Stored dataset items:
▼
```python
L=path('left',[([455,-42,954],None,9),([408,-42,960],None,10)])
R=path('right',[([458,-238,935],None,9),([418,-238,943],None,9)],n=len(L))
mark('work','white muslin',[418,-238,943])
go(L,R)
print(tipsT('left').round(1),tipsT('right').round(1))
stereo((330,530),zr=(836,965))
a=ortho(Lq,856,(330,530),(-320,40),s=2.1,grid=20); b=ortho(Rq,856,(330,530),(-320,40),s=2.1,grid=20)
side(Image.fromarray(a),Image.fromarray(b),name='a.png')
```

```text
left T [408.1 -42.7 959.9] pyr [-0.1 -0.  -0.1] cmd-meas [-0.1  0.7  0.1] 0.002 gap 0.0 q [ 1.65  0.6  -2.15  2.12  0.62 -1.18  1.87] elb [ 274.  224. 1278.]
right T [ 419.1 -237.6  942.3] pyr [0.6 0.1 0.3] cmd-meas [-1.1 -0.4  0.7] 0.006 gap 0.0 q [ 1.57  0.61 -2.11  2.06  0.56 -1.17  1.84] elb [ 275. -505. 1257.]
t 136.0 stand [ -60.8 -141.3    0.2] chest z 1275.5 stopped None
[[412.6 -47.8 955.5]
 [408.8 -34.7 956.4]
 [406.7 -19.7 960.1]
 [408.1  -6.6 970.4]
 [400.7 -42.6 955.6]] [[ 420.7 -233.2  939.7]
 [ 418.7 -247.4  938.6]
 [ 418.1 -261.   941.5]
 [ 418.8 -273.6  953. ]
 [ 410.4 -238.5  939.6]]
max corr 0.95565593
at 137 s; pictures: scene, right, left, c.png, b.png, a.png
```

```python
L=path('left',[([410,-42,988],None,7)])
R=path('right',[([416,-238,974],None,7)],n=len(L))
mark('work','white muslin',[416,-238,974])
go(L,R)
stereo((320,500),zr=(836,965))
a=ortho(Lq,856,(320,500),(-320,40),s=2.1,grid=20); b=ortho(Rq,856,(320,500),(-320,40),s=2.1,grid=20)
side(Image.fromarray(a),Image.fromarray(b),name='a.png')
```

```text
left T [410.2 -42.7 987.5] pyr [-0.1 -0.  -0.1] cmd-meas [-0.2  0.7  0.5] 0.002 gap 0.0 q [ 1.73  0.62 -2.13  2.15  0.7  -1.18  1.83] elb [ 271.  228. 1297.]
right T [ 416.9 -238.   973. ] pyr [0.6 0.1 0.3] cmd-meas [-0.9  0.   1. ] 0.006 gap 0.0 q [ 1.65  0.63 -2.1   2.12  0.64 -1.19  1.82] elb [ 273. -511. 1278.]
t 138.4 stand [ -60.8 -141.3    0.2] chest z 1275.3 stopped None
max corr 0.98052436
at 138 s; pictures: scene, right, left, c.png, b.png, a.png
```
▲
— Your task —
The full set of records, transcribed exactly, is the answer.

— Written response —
```python
L=path('left',[([455,-42,954],None,9),([408,-42,960],None,10)])
R=path('right',[([458,-238,935],None,9),([418,-238,943],None,9)],n=len(L))
mark('work','white muslin',[418,-238,943])
go(L,R)
print(tipsT('left').round(1),tipsT('right').round(1))
stereo((330,530),zr=(836,965))
a=ortho(Lq,856,(330,530),(-320,40),s=2.1,grid=20); b=ortho(Rq,856,(330,530),(-320,40),s=2.1,grid=20)
side(Image.fromarray(a),Image.fromarray(b),name='a.png')
```

```text
left T [408.1 -42.7 959.9] pyr [-0.1 -0.  -0.1] cmd-meas [-0.1  0.7  0.1] 0.002 gap 0.0 q [ 1.65  0.6  -2.15  2.12  0.62 -1.18  1.87] elb [ 274.  224. 1278.]
right T [ 419.1 -237.6  942.3] pyr [0.6 0.1 0.3] cmd-meas [-1.1 -0.4  0.7] 0.006 gap 0.0 q [ 1.57  0.61 -2.11  2.06  0.56 -1.17  1.84] elb [ 275. -505. 1257.]
t 136.0 stand [ -60.8 -141.3    0.2] chest z 1275.5 stopped None
[[412.6 -47.8 955.5]
 [408.8 -34.7 956.4]
 [406.7 -19.7 960.1]
 [408.1  -6.6 970.4]
 [400.7 -42.6 955.6]] [[ 420.7 -233.2  939.7]
 [ 418.7 -247.4  938.6]
 [ 418.1 -261.   941.5]
 [ 418.8 -273.6  953. ]
 [ 410.4 -238.5  939.6]]
max corr 0.95565593
at 137 s; pictures: scene, right, left, c.png, b.png, a.png
```

```python
L=path('left',[([410,-42,988],None,7)])
R=path('right',[([416,-238,974],None,7)],n=len(L))
mark('work','white muslin',[416,-238,974])
go(L,R)
stereo((320,500),zr=(836,965))
a=ortho(Lq,856,(320,500),(-320,40),s=2.1,grid=20); b=ortho(Rq,856,(320,500),(-320,40),s=2.1,grid=20)
side(Image.fromarray(a),Image.fromarray(b),name='a.png')
```

```text
left T [410.2 -42.7 987.5] pyr [-0.1 -0.  -0.1] cmd-meas [-0.2  0.7  0.5] 0.002 gap 0.0 q [ 1.73  0.62 -2.13  2.15  0.7  -1.18  1.83] elb [ 271.  228. 1297.]
right T [ 416.9 -238.   973. ] pyr [0.6 0.1 0.3] cmd-meas [-0.9  0.   1. ] 0.006 gap 0.0 q [ 1.65  0.63 -2.1   2.12  0.64 -1.19  1.82] elb [ 273. -511. 1278.]
t 138.4 stand [ -60.8 -141.3    0.2] chest z 1275.3 stopped None
max corr 0.98052436
at 138 s; pictures: scene, right, left, c.png, b.png, a.png
```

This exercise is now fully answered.